The issues underlying Bible translation have always been momentous, technical, and complex. But until the mid-twentieth century, English Bible translators worked within a consensus regarding the goals and methods of Bible translation. Translators had a clear and relatively simple picture in their minds of what they wanted to achieve. Certainly they did not operate in a context of two rival translation philosophies that prevails today.

Everything changed with the advent of dynamic equivalence as a theory and practice of English Bible translation. Part 1 of this book provides initial clarity to a complex field.

Chapter One: Understanding English Bible Translation 

The translation scene has been in a state of flux for at least a decade. Important developments have occurred since the publication of my first book on English Bible translation, The Word of God in English, and this book takes those developments into account.

With a suddenness that remains a mystery, in the middle of the last century principles of translation that had been virtually unchallenged for centuries suddenly became passé for a majority of translators. A new "orthodoxy" swept the field, and much of what I say in this book will be a critique of that philosophy.

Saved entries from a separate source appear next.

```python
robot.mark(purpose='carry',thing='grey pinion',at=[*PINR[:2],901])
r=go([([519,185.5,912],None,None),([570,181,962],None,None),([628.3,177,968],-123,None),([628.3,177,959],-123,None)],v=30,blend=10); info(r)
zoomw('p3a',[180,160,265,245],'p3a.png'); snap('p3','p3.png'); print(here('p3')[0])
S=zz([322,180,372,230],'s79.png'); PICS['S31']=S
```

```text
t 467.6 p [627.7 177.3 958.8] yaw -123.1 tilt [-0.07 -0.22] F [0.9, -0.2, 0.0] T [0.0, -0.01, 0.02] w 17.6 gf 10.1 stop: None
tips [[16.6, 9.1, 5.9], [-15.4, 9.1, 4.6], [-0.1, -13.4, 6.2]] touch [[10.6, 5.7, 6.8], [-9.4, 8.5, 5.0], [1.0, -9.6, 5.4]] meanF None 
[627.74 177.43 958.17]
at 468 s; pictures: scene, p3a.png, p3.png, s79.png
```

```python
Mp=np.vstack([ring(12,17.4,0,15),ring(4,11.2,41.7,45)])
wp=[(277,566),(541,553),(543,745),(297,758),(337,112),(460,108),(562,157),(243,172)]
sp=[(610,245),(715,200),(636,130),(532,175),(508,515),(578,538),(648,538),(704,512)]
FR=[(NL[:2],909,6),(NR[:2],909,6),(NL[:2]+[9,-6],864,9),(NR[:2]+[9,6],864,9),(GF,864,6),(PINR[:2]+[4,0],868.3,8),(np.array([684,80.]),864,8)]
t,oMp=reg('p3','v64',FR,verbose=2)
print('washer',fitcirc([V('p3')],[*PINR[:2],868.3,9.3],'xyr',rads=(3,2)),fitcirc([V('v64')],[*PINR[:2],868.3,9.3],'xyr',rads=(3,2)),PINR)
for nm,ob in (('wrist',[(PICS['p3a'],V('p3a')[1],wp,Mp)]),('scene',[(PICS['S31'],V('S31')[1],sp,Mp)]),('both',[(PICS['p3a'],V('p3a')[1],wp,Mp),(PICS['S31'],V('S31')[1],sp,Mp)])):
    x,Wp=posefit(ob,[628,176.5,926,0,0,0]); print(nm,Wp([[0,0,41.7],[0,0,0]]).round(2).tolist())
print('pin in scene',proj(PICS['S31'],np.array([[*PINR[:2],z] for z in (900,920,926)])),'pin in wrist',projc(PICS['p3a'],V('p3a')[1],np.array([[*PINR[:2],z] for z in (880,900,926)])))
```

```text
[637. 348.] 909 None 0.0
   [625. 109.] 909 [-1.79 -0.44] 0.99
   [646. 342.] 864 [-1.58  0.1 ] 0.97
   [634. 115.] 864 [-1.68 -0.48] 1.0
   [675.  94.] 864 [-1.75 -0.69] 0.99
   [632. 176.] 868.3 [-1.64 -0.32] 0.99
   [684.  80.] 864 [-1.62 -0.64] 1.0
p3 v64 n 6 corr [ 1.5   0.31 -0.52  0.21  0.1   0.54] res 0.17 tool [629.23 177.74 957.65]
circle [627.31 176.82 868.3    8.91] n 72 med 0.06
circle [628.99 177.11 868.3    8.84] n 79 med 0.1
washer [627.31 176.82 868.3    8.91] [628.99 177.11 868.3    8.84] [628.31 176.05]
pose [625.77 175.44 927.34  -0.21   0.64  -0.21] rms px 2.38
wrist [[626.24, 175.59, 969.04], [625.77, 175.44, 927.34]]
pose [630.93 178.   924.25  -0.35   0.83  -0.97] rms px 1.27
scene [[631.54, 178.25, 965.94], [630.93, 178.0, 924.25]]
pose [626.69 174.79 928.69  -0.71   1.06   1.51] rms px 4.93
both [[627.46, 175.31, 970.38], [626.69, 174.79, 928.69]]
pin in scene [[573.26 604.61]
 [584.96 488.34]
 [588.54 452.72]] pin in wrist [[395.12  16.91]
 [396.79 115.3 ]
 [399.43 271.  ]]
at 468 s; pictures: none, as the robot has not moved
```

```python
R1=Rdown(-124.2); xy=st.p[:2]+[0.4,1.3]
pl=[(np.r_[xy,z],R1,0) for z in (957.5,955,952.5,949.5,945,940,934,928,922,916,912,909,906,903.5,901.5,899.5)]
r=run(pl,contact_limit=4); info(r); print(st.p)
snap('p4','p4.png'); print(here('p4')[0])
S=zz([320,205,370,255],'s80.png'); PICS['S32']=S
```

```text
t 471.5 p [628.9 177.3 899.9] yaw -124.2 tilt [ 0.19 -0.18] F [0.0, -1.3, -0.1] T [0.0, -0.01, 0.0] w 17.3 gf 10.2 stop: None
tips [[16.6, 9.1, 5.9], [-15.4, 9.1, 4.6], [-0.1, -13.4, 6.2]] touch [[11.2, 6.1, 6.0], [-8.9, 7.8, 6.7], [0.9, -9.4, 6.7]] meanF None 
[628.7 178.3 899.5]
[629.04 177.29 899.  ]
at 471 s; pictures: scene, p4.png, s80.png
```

With the dawn of the current century, the new "orthodoxy" itself lost its position of unquestioned dominance. To many Bible readers it is no longer self-evident that translators should feel free to give English readers a substitute for the actual words of the original Hebrew and Greek texts. The premise that readers and market research should determine how the biblical text is translated has become highly suspect for many Bible readers. Even readers who continue to prefer dynamic equivalent translations are generally better informed about what kind of Bible they hold in their hands than they were a decade ago.

The translation scene is not only in transition; it is also highly splintered. On one side, dynamic equivalent translations can be plotted on an arc of increasing boldness in departing from what the original biblical text actually says, starting with the NIV and culminating in The Message. This family of translations is itself so diverse that it has produced the phenomenon of a destabilized Bible.

On the other end of the continuum, several essentially literal translations have recently appeared and have together diminished the stature that the NIV had enjoyed for three decades. D. A. Carson has correctly identified the rise of linguistic conservatism as one of the new developments of the past quarter century.

Defining the Terms of the Debate 

The best quick introduction to the issues involved in English Bible translation today is a listing of the concepts that underlie translation, accompanied by definitions of the key terms. Virtually all of these terms originated in the last half century, a fact that signals the degree to which English Bible translation entered a new era in the middle of the twentieth century.

Receptor language: the language into which a text written in a foreign language is translated.

Donor language: the original language in which a text is written.

Native language: synonymous with donor language—the original language in which a text is written.

Dynamic equivalent: a meaning in the receptor language that is equivalent to (but not identical with) a meaning in a native-language text; for example, the "heart" as the modern way of denoting the essence of a person, especially the emotions, which for the ancients was situated in the kidneys.